I hope that you can get to a new part of the world, wherever your future takes you, as everyone deserves to live outside of their hometown at least once, if they want. People are not meant to be alone, yet a lot of us are, and it makes us sick. It makes it hard to be alive when we need others to live; we are social creatures. It feels good to be known, and even if I do not know you as your physical self, I think it is a nice and modern thing to be able to be seen for your mind and thoughts first and foremost .

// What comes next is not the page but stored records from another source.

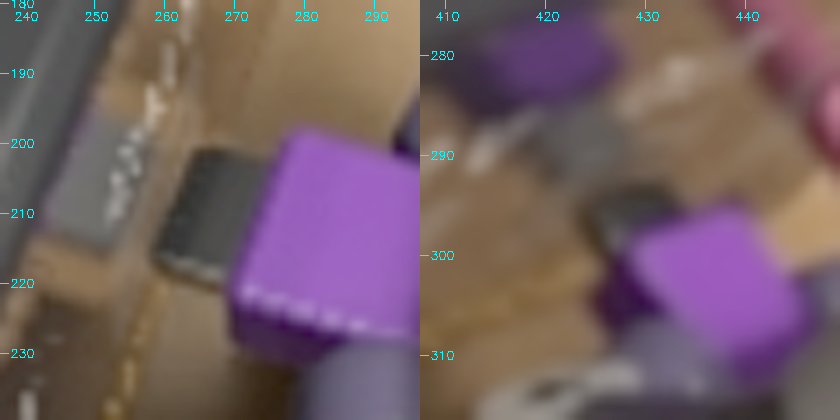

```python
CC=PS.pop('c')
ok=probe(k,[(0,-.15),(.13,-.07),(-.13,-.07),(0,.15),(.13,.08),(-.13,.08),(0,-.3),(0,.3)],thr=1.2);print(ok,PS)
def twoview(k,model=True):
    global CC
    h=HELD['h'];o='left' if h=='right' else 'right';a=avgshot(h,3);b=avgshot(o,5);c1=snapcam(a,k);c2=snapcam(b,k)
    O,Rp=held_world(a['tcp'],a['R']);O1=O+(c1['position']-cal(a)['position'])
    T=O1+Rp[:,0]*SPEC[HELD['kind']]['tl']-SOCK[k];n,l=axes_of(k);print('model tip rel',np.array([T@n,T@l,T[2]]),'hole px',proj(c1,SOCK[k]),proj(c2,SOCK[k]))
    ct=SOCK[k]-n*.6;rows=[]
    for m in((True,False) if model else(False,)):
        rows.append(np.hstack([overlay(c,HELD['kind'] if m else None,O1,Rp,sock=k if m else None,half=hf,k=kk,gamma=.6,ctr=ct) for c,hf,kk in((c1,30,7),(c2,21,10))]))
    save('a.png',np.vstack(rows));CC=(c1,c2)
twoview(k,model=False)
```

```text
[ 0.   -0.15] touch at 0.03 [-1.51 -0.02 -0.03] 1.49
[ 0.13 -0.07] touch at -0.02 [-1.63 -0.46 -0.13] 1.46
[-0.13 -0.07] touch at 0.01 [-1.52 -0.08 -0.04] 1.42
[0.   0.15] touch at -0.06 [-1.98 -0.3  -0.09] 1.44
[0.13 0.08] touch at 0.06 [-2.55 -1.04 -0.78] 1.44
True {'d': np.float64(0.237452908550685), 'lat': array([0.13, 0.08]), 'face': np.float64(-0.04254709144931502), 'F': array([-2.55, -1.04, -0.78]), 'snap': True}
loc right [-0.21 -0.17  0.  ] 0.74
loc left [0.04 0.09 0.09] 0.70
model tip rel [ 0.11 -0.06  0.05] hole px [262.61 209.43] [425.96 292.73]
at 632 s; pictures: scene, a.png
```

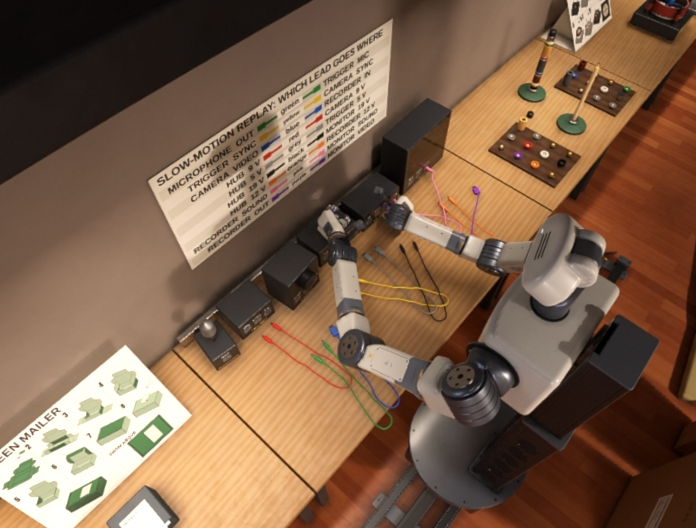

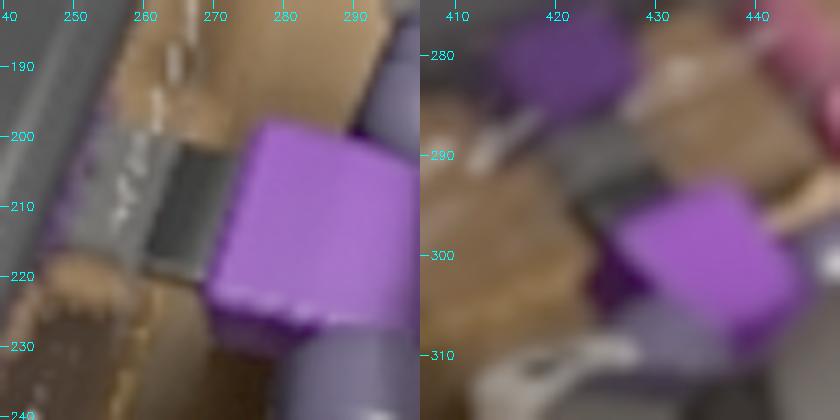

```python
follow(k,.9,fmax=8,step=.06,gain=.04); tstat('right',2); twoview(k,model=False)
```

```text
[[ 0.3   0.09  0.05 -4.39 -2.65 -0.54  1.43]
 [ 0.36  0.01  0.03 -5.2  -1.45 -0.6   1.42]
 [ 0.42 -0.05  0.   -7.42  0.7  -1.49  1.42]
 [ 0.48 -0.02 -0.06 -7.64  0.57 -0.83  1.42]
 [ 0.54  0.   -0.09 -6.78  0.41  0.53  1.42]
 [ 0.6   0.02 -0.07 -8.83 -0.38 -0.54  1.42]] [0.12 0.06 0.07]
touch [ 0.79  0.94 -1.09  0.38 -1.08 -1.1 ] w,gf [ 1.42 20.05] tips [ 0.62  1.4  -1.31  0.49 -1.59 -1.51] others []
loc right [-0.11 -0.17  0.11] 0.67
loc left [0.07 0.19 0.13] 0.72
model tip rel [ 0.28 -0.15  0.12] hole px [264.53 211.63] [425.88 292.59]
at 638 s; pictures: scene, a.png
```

Your art carries a kindred feeling to it that feels to be a universal human expression that appears over time; a lot of the psychological dynamics of your art over time is very familiar, I don't know how to describe that though. Emotional space reflected through this furry symbology lens is something that exists beyond furry, but is very powerful.
As myself a human being trans furry and also once a lesbian, and a very dissociative person, I wish you best of luck and know that you are part of my world in a way that is very abstract from the online space, but i respect you from this long time through being a teenager and now an adult.
I wish you a good New Year, and I wish your future self to visit you in good health in a dream until you become them. 🎆
When you meet your people I hope you can take a deep breath in true community, wherever it may be out there yet unknown by you
i have read this ask several times, i keep coming back to it. it makes me tear up. just the fact alone that someone decided to give such a thoughtful reply to my messy drunk venting... thank you. thank you so much for taking your time to reach out to me, to write all of that. youre very kind.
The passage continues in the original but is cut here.